Museum Jakarta |
Bertolak dari Bandung menggunakan bis di terminal antarkota Leuwi Panjang, hari minggu siang itu bis yang saya tumpangi langsung cepat melaju tanpa banyak ngetem. Gerangan di hari itu tujuan saya adalah ibukota. Karena niat saya untuk jalan-jalan, jadi kemacetan serta tetek bengek hal yang menyebalkan khas ibukota sedikit saya lupakan, dan coba dibawa senang saja. Setelah keluar tol dan mendarat selamat di jalan dalam kota, saya langsung mencari shelter busway dengan jurusan Harmoni, dari harmoni lanjut naik busway lagi ke shelter RS Tarakan untuk janjian dengan teman bernama Gustaf orang Cimahi.
Sedikit intermezo, saya suka sistem
yang diterapkan oleh busway (TransJakarta) yang memang cukup membantu. Karena
bila kita ingin berpindah ke shelter lain kita tinggal turun di shelter
pengalih dan naik busway jurusan tujuan kita serta tidak usah membayar tiket
lagi, kecuali kita keluar dari area shelter atau turun di titik akhir
pemberhentian busway. Sistem dan Busway tersebut sepertinya cocok juga
diterapkan di Bandung yang jalannya cukup berliku tapi mungkin bisa jadi
masalah besar bagi supir angkot.
Oke sudah, saya skip tentang
busway.
Singkat cerita, setelah janjian
dengan Gustaf orang Cimahi yang mengadu nasib di Jakarta, sorenya setelah
istirahat sebentar di kosannya di daerah Tanah Abang, kami berdua langsung meluncur
jalan kaki dan naik busway dilanjut naik kopaja menuju tempat Mba Ibet di
Cilincing. Tempat yang dimaksud adalah sebuah rumah yang dijadikan tempat
belajar komunitas anak-anak sekitar Cilincing, kalo ga salah inget namanya
Gubuk IPPA, lupa saya ga nyatet apa itu kepanjangan IPPA..hehe.

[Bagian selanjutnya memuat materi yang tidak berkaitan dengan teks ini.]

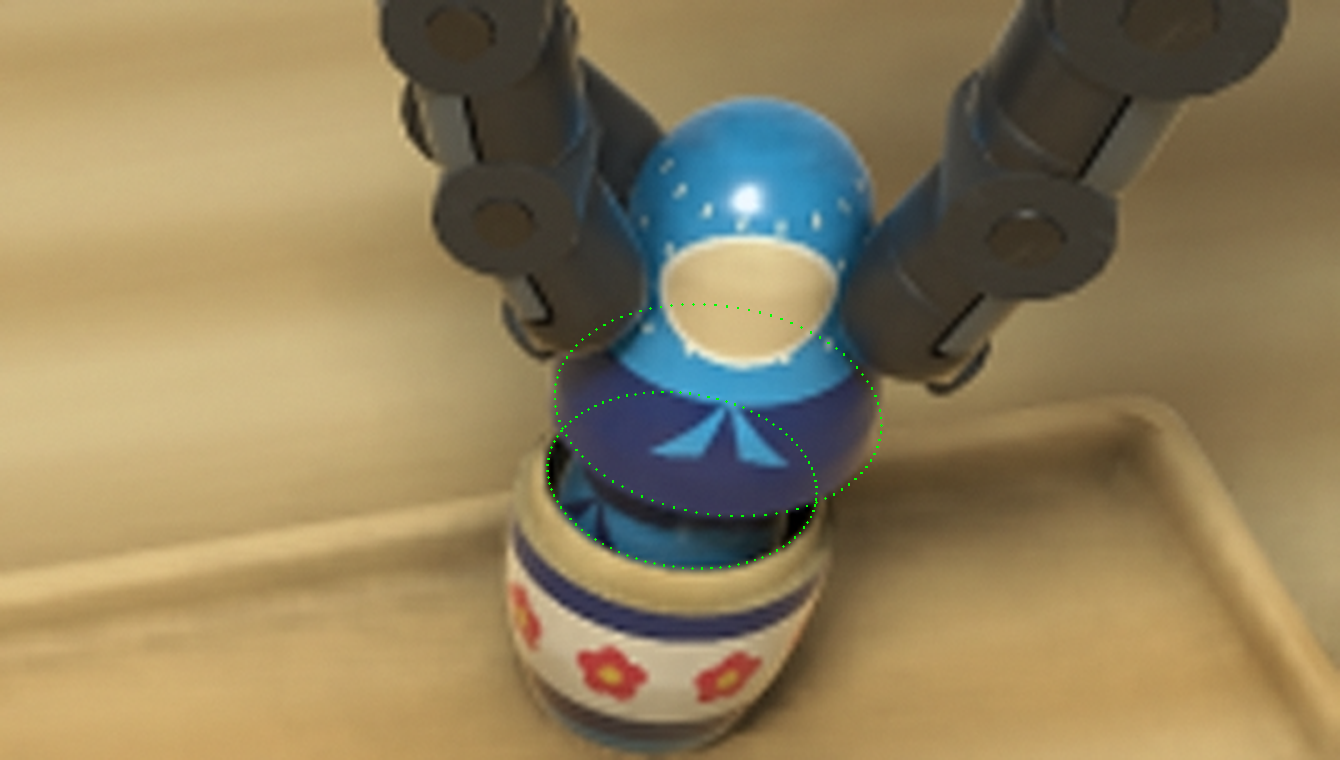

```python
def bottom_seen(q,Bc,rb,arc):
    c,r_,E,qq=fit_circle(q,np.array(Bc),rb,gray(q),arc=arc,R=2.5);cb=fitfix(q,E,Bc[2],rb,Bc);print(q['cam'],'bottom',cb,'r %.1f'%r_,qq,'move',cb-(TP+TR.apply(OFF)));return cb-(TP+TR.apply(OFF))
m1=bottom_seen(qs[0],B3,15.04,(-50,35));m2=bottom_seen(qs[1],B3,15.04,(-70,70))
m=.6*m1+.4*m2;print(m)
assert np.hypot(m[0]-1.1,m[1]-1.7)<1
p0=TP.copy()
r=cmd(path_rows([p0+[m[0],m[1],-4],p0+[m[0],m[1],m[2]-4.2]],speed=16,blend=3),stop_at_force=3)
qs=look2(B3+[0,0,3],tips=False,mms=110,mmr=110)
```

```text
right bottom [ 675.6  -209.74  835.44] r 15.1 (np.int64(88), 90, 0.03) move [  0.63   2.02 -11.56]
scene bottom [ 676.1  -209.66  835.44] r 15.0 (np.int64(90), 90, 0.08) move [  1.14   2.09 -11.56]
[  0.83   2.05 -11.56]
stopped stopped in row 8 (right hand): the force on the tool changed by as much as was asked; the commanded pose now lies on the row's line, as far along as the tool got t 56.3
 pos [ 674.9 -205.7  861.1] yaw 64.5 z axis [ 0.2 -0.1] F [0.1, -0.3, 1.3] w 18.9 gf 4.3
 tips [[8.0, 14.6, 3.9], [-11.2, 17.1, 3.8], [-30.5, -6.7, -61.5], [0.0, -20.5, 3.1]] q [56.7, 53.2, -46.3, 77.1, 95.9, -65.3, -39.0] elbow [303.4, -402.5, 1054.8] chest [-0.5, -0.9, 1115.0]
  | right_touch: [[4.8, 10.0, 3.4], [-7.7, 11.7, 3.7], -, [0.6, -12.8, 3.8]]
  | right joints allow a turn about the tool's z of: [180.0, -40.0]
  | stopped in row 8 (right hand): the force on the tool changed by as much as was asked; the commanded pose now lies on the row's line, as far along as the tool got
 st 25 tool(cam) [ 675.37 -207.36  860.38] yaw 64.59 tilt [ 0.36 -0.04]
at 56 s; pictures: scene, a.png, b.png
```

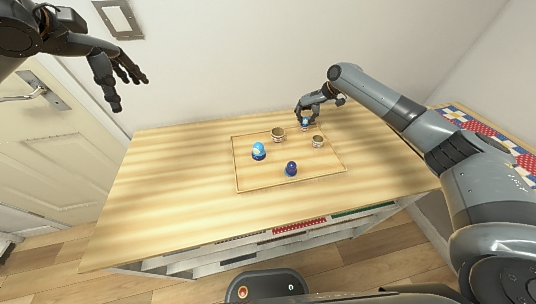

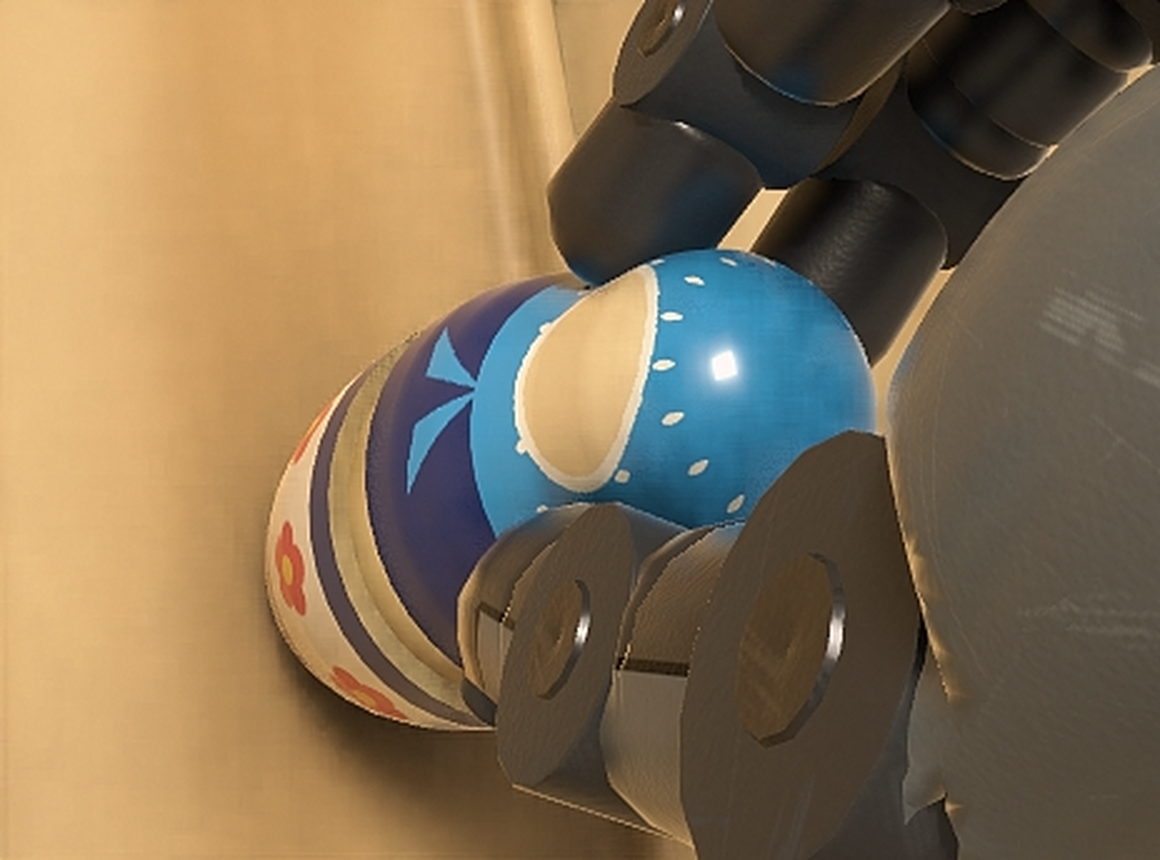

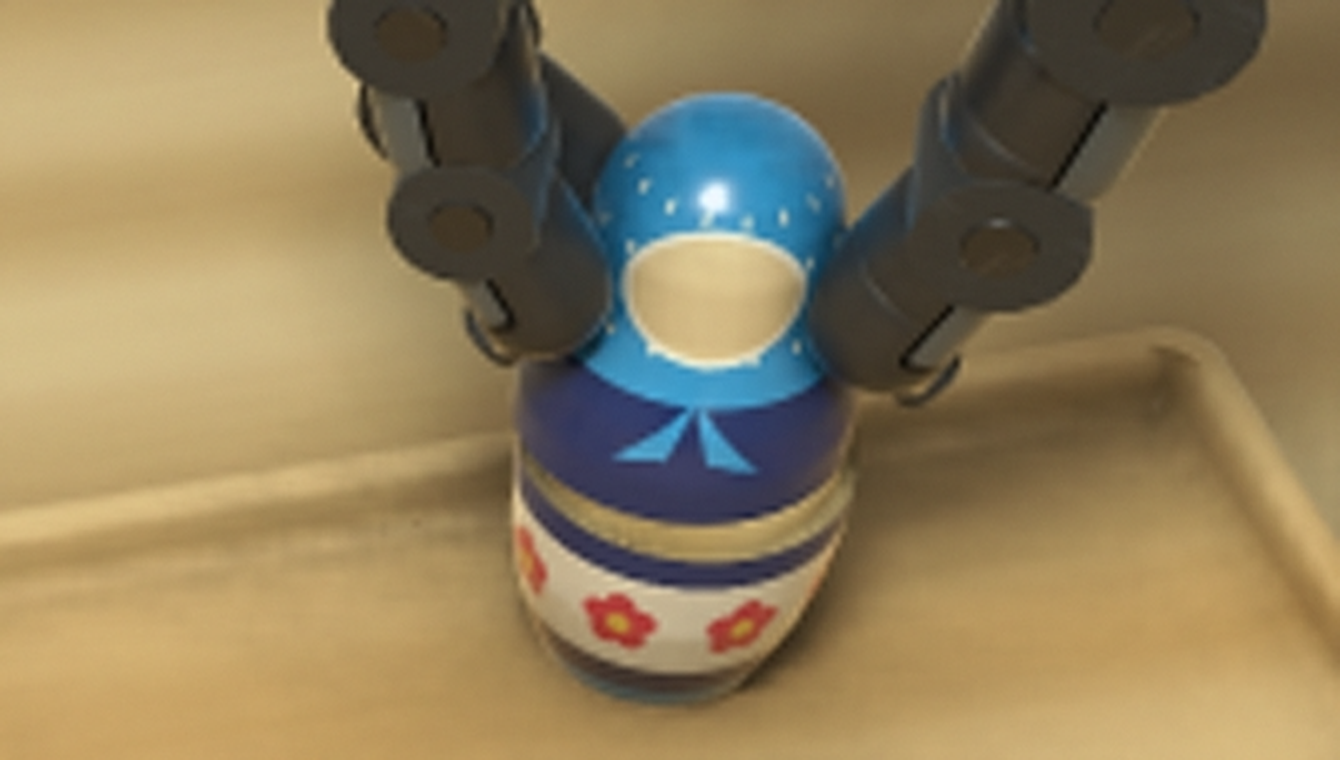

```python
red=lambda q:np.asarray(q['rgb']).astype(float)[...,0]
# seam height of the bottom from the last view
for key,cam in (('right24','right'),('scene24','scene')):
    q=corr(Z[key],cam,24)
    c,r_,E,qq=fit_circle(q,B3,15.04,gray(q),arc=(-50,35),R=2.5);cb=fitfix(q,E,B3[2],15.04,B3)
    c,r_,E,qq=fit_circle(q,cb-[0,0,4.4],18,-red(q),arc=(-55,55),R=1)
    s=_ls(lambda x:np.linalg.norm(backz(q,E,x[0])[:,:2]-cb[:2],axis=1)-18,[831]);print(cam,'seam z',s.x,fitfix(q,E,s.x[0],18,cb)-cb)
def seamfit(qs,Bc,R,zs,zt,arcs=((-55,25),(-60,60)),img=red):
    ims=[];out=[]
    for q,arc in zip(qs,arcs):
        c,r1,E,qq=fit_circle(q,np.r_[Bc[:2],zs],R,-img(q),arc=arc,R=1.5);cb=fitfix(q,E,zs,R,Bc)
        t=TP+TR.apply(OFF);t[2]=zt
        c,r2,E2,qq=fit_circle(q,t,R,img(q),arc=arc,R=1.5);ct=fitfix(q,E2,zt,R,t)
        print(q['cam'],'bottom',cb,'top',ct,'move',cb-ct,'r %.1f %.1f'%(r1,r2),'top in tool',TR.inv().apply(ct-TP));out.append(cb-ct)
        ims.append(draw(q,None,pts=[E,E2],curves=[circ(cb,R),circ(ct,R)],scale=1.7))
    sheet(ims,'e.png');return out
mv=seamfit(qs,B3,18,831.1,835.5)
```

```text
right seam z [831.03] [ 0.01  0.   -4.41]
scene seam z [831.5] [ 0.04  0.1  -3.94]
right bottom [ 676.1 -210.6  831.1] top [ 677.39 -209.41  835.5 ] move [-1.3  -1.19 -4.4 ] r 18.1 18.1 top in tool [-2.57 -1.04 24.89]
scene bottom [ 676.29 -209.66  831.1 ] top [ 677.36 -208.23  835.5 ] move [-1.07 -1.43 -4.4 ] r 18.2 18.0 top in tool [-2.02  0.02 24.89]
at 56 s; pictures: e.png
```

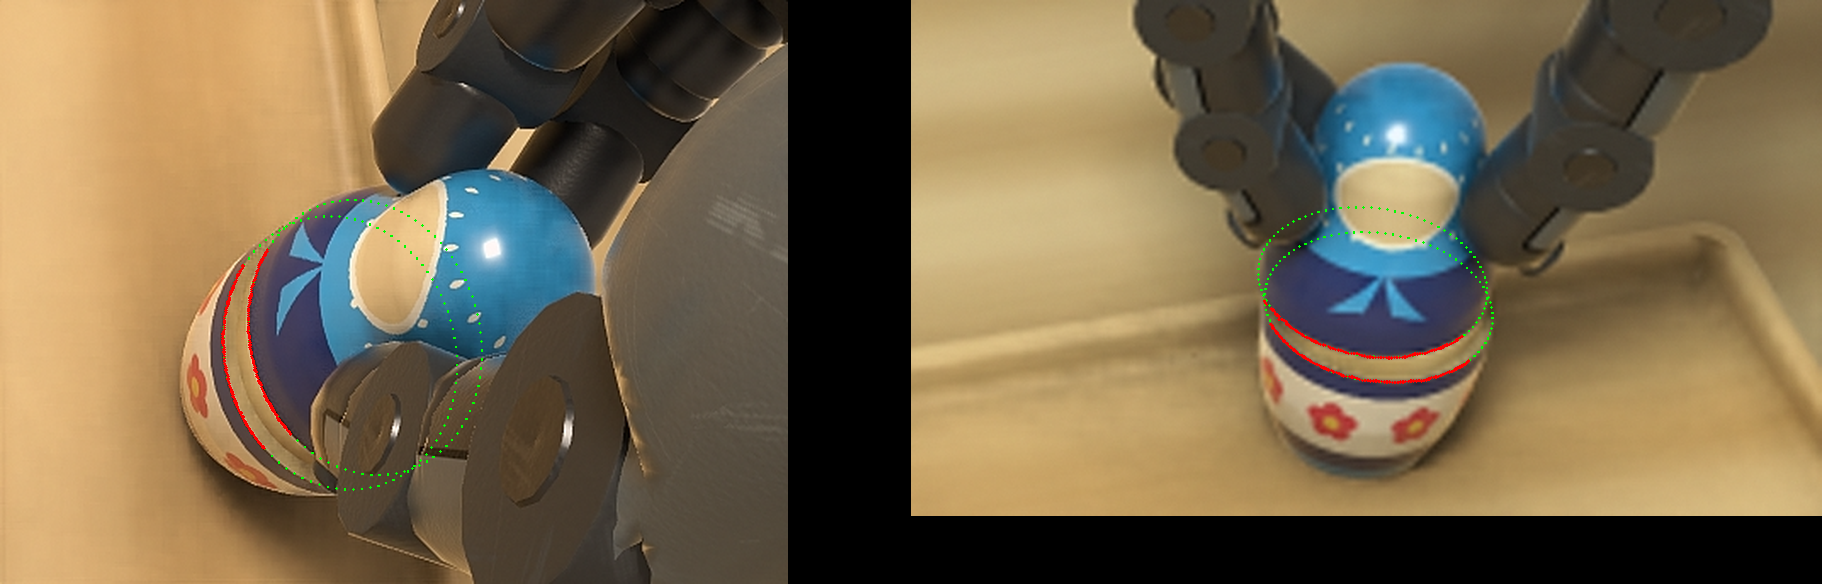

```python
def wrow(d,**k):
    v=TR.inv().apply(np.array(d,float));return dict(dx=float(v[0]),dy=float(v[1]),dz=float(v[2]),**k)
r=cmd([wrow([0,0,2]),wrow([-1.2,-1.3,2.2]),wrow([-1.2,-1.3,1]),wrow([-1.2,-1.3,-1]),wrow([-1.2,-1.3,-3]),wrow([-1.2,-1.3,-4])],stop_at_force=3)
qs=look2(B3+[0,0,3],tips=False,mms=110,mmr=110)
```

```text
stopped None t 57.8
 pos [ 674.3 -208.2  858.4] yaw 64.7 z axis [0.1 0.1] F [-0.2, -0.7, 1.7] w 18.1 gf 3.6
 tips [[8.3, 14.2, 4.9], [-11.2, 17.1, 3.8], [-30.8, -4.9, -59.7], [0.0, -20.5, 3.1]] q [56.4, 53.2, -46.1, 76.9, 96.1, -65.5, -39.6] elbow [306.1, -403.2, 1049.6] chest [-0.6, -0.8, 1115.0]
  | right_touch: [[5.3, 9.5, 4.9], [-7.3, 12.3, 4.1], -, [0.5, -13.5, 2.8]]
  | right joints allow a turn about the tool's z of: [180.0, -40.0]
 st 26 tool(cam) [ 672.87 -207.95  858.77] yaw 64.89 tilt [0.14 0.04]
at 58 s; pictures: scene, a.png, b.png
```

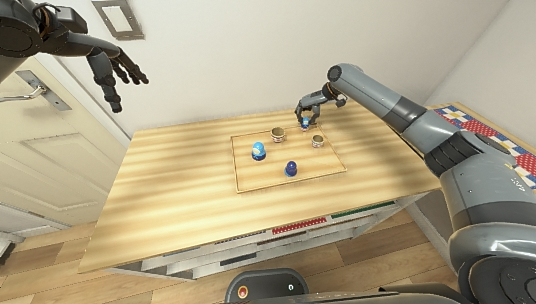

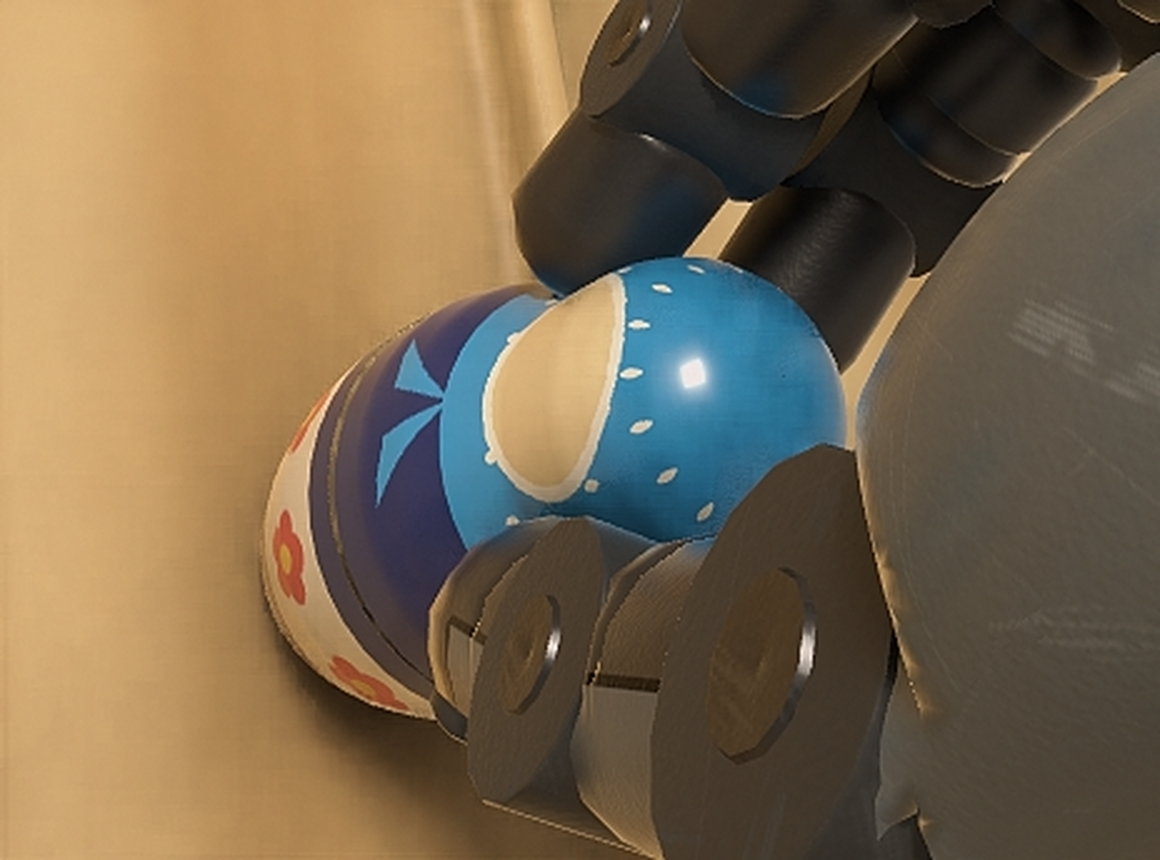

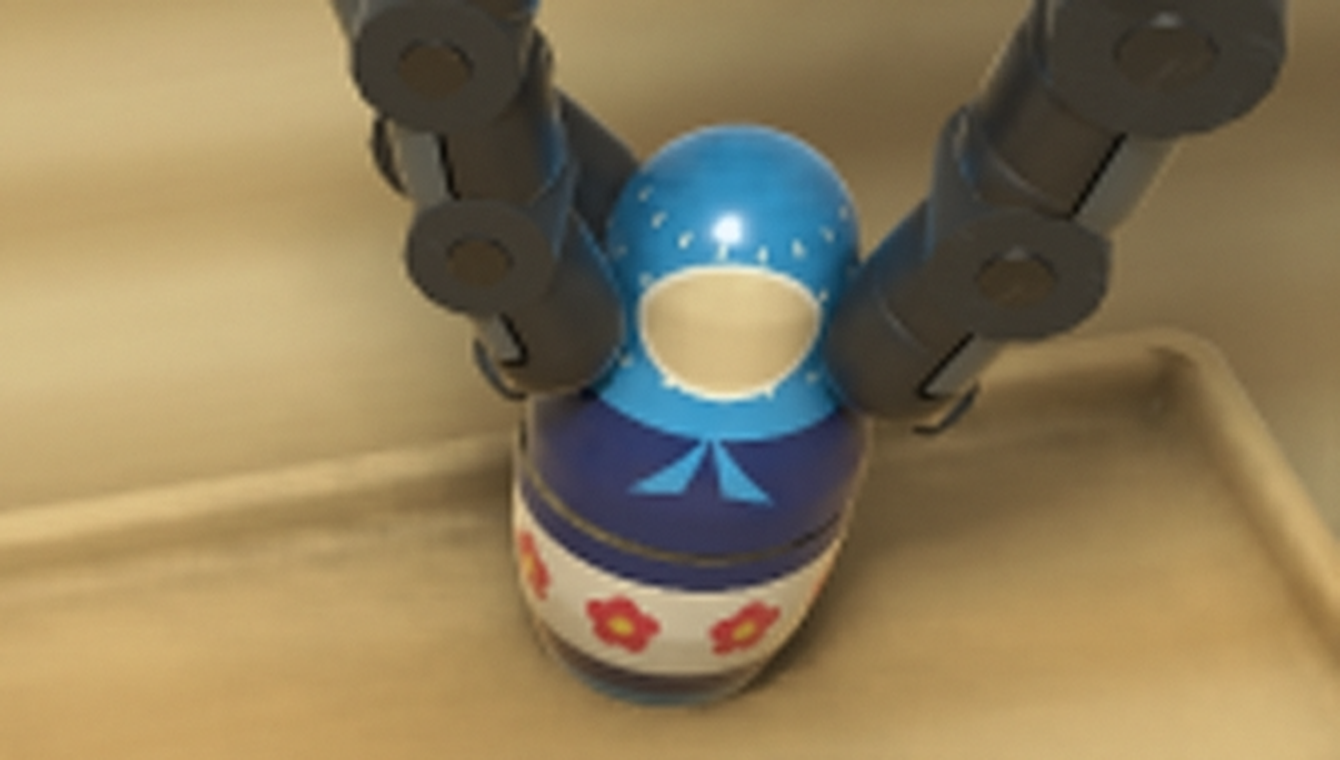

Setelah perjalanan dari ujung ke
ujung Jakarta kami pun sampai di tempat yang di maksud. Seusai diantar oleh Juned
yang saya kira masih sekolah tapi ternyata sudah lulus sekolah dan bekerja.
Saya dan Gustaf pun akhirnya sampai juga di “gubuk” sehabis maghrib. Ini
kunjungan kali pertama kami ke “gubuk” mba ibet, ya sebelumnya mba ibet sudah
sering berkunjung ke Bandung saat kami ngadain kegiatan alam bebas atau
pendakian gunung. Jadi kalo boleh meminjam istilah para pejabat, bisa dikatakan
kami sedang Kunjungan Diplomatik (ribet amat..hehe). Oke simpel dan intinya sih
silaturahmi, maen dan ngobrol.
Mba ibet yang punya hobi jalan-jalan dan sudah pernah menginjakkan kaki di
Mahameru bulan November lalu itu, mengelola dan merintis sebuah komunitas
belajar dan pengarahan bakat untuk anak-anak sekitar Cilincing. Salut deh buat
mba ibet. Pas kami kesana, anak-anak cepet banget akrabnya, anak-anak kecilnya
ga canggung buat berinteraksi dengan orang baru yang berkunjung, tapi malahan
saya yang sedikit canggung..hehe.
Saya jadi teringat saat pendakian
ke Gunung Guntur Garut beberapa bulan yang lalu, saat malam di sebuah tanjakan
maut yang asoy, Mba ibet menyerukan “Demi
Kemanusiaan” .
***
Cerita di ibukota kembali
berlanjut, setelah kunjungan diplomatik ke Cilincing, esoknya di hari senin
saya putuskan tuk jalan-jalan sendiri melihat secuil angkuhnya ibukota, karena
Gustaf harus kerja. Kawasan pertama yang jadi incaran saya adalah kawasan kota
tua, sisa dari “Oud Batavia” yang masih menyimpan keanggunannya dan tentunya
sisa simbol keangkuhan masa kolonial. Tapi apapun itu, kawasan kota tua
merupakan artefak bersejarah yang memang harus di jaga. Saya kembali teringat
pada Bandung yang mempunyai kawasan “kota tua”, yaitu ruas jalan Braga. Braga
memang pernah diwacanakan untuk dijadikan kawasan pedestrian seperti layaknya
kota tua Jakarta, ya entahlah kenapa tidak terealisasi, atau mungkin memang
wacana tersebut mengawang hanya menjadi wacana saja dalam konteks tanpa implementasi,
entahlah. (hehe, sok kritis)
Oke, mari lupakan sejenak
Bandung. Objek bangunan pertama yang saya cari adalah Toko Merah. Saya tertarik
dengan sejarahnya yang sangat panjang, terlebih setelah membaca handsout yang
berjudul “Toko Merah, Saksi Kejayaan Batavia Lama di Tepian Muara Ciliwung” yang diberi oleh si ujang endey saudara saya
beberapa tahun yang lalu setelah dia mengikuti tur sejarah di kawasan kota tua.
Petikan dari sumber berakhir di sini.